Sie dürfen sich vor allem erstmal in der Gegenwart des Erlebens anrühren und mitnehmen lassen. Jeder und jede hört unsere Lieder und Texte ja mit der eigenen Perspektive, nimmt sie mit hinein in die eigene Lebenssituation. Wir bieten dafür einen Resonanzraum. Unser Wunsch ist aber auch, Botschaften der Hoffnung mitzugeben. Das Lied „November“ etwa ist eigentlich ein Hoffnungslied, denn auch der längste November endet mit einem Frühlingsbeginn. Damit stillen wir religiöse Sehnsüchte des Menschen im Gewand der Kultur.

Eignen sich Buch und CD auch für den Religionsunterricht?

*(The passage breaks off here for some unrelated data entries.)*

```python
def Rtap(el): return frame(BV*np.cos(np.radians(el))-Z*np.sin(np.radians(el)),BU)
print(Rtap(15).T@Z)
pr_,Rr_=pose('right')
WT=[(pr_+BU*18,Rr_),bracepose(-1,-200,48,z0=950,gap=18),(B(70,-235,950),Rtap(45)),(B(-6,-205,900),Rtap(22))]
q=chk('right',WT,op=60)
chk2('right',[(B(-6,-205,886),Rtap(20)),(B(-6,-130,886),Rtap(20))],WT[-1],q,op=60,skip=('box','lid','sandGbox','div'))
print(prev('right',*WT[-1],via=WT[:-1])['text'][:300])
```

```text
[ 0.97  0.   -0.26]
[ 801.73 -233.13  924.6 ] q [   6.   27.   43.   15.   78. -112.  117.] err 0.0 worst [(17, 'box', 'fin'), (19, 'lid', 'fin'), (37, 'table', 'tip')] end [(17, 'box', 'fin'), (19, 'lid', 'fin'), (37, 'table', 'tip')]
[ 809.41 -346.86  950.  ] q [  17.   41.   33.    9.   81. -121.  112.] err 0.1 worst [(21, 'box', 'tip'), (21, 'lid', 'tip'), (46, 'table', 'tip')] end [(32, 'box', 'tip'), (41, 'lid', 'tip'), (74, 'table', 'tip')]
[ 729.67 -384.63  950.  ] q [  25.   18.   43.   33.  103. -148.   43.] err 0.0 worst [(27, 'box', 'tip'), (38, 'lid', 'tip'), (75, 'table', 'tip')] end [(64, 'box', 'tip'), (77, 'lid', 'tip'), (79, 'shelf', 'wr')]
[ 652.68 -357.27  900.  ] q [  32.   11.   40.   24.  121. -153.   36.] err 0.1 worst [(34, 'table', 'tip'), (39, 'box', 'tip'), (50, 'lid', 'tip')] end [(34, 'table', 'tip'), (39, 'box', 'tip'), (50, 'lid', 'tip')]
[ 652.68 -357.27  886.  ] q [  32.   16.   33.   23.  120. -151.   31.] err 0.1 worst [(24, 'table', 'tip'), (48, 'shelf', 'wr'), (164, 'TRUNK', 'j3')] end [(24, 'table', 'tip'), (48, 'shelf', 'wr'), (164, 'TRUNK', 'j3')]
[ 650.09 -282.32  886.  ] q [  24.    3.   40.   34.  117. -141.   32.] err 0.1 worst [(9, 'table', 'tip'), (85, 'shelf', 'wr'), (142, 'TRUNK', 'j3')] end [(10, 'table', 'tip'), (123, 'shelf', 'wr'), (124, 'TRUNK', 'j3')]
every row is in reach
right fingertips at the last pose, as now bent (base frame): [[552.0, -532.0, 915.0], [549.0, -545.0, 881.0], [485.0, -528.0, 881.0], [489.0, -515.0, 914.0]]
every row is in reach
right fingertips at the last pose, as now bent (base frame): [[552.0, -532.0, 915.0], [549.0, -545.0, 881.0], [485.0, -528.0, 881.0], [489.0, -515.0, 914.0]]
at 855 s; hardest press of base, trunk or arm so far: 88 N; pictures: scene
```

Vieles ist in Auszügen schon ab der Grundschule einsetzbar. Lieder wie zum Beispiel „Hände“ passen an vielen Stellen. Gerade für ältere Kinder und Jugendliche bietet die Hörbuch-CD in ihrer Verdichtung sehr viel an. Der bewusst höhere Anspruch sollen Zumutung und Zutrauen zugleich sein. Kinder müssen nicht immer alles verstehen, sie spüren aber so, dass sie ernstgenommen werden und wachsen in etwas Größeres hinein.